Geological overburden is an industry word for a million pieces of blown-up rock that once formed the top of a mountain. That rock is then placed in the valleys to create another industry word, “Valley Fills.”
Some experts, like Zegre, say valley fills store water.
“Research that we’ve done on this has shown, at least for the Coal River watershed in the southern coalfields in West Virginia, maximum flows have been decreasing in that watershed,” he said. “And it was our belief that that was associated with the valley fills.”
However, Zegre says that it is hard to say if those valley fills help absorb torrential rainfall — like the 11 inches of rain that eastern Kanawha County saw in late August.
Other experts like whistleblower, expert witness, activist, and mine and health safety expert Jack Spadaro say valley fills make floods worse.
“All the studies that have been done by hydrology engineers with knowledge about how runoff happens on a slope or a mountain top have proven beyond a question that valley fills do not reduce the flow of water what-so-ever,” Spadaro said. “That’s a myth that was created by the industry to justify what they are doing.”
It’s important to emphasize that with the amount of rainfall that eastern Kanawha County had there would have been a flood regardless, Zegre said.
“Whether it’s an old growth forest, a surface mine, or a parking lot, when you drop 8 to10 inches over a couple of hours, there’s going to be a flood that comes off that landscape,” Zegre said.
Spadaro said while that is true, surface mines make floods worse, whatever the scenario.
“There have been many studies that show there’s an increase of peak discharge during a storm period. It can range between a 150 percent increase to as high as a 1,000 percent increase in the flow of water that’s coming off those watersheds. And that’s what’s been causing these floods,” Spadaro said.
Rising Water, Climbing Temps
As temperatures rise due to climate change, the air holds more water making heavy rainfalls happen more often.
“For every one-degree temperature change in the atmosphere, the atmosphere can actually hold 4 percent more water,” Zegre said. “A study by Climate Central actually showed in Huntington, West Virginia, hourly rainfall has increased by about 28 percent Since the 1970s. And so in an hour, when it’s raining, there’s 28 percent more moisture in the air that’s falling.”
That could account for some of the relentless rain that fell on the watersheds of Fields, Little, and Slaughter Creek Sunday night through Monday morning.
The Hollow Way
Just a few miles beyond those communities devastated by flash floods, upstream of the creeks that washed out the land, near their headwaters, sits a sprawling active coal mine.
“I think it would be hard to exclude that surface mine from playing a role in the stream flow that was experienced downstream. I would expect that the surface mine played a role in stream flows downstream,” said Zegre. “Now, whether that was enough to create the floods that were experienced, hard to say, but I wouldn’t be surprised.”

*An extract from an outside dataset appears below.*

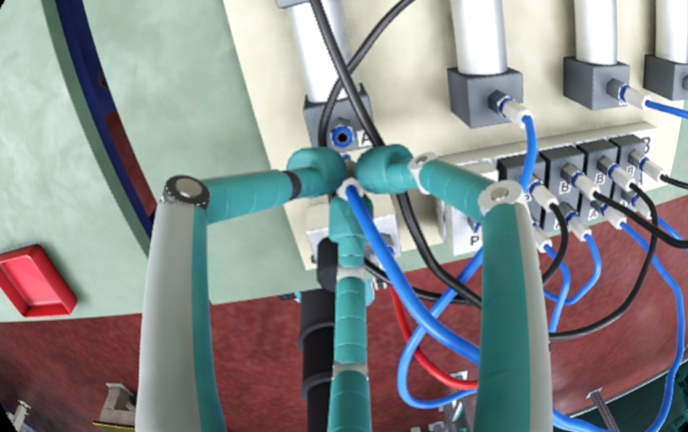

Downstream from that mine, sandwiched between two steep green slopes is the Little Creek Hollow where Anna Goodnight and her family live. The effort to clean up the destruction those raging waters left behind has begun. The street is lined with piles of soggy personal belongings waiting to be picked up by debris clean-up crews.
“We lost pretty much everything in the garage. I don’t even know how many feet of mud are probably under the house – around 18 inches,” Goodnight said. “We hooked up our own water yesterday to finally get water because we have had no resources up here whatsoever. No resources. There have been NO resources here.”

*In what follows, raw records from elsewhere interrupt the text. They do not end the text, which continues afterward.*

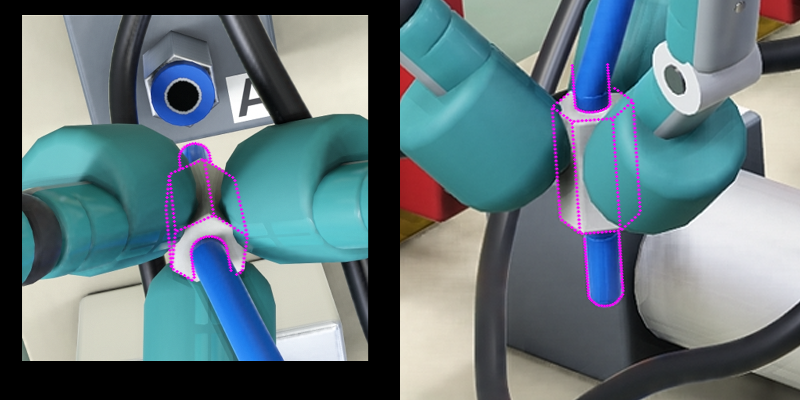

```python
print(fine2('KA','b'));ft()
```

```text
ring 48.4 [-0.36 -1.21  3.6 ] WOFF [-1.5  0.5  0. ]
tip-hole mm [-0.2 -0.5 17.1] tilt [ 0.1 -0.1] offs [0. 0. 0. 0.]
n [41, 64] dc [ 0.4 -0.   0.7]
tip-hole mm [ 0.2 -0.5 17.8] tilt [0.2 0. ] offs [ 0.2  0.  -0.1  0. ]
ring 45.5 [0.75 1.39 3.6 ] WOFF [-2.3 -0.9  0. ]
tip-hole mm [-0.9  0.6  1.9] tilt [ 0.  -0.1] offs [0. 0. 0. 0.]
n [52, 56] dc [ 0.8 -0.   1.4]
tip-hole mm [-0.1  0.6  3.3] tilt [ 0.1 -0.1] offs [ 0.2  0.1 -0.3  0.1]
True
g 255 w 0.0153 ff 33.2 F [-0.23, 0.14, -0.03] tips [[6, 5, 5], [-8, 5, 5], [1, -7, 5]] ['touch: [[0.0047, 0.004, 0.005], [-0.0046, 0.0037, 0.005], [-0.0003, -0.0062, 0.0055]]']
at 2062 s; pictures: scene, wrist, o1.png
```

Goodnight said she called the Department of Environmental Protection, the Red Cross, the Salvation Army, FEMA, and the Governor’s office to no avail.
“The state and local government have completely let us down on this,” she said.

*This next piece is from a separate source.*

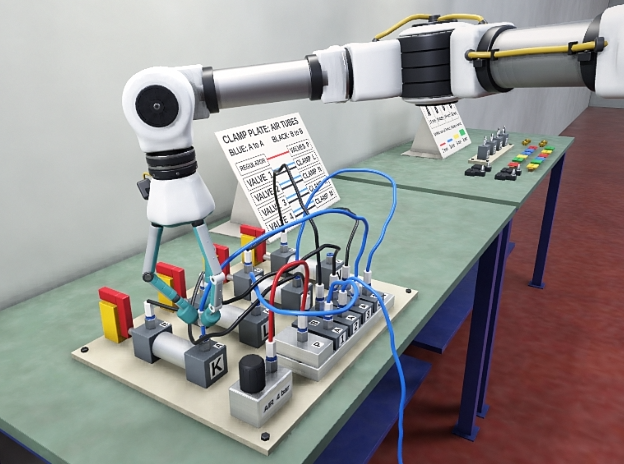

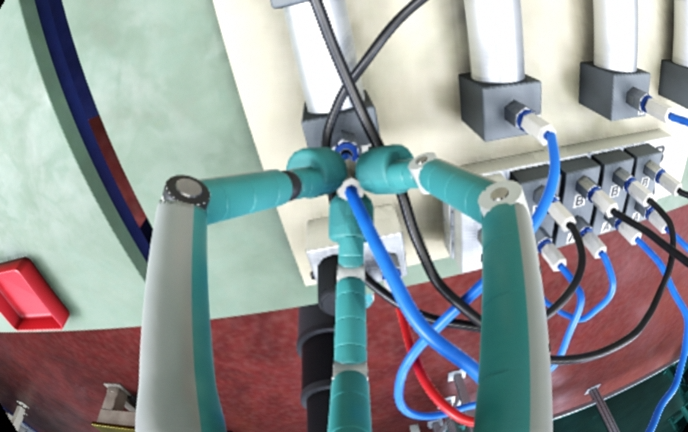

Frustration in this hollow is balanced with helping each other pick up the pieces. Many who lost their homes are at other neighbors’ houses helping them. Every house had a neighbor or church group there helping gut the water saturated walls, carrying groceries down through the steep creek, baby sitting, lending equipment, or just lending an ear.
That was the case for John Chambers and his sister. They had just put their childhood home on the market when the flood came through.
The kitchen with tile floors is now an empty room with bare sheetrock, water marked plywood, and exposed pipes. Chambers said he had just started working on his own house because he had been helping others
“I got mud and water there. They got 14-15 inches of mud. Got their doors pinned and blown open and can’t walk in the house,” said Chambers. “What are you gonna do? You’re just gonna stand there and watch them with a shovel? No, you’re gonna get out and you’re gonna help! You’re gonna do what’s right!”
The creek bed, the streets, everyone’s yard’s and most people’s homes are filled with this deep yellow, sandy, silty mud — and lots of coal scattered around the area.
Goodnight walked around her house picking up little pieces of coal.
“There’s coal in my garage, coal in the backyard, I mean it’s everywhere,” Goodnight said.
Little pieces giving way to more questions. his reason, or that reason.
“Not to say blame needs to be placed, but I need a little peace of mind,” Goodnight said.
Community members and leaders are urging for an investigation into surface mines in and around eastern Kanawha County. And this community is searching for answers – how did this happen? Why was it so bad this time? Was it surfacing mining? Climate change? Timbering? A sediment pond? And an act of God?
“I wouldn’t say it’s an act of God. God wouldn’t do this to people,” Chambers said.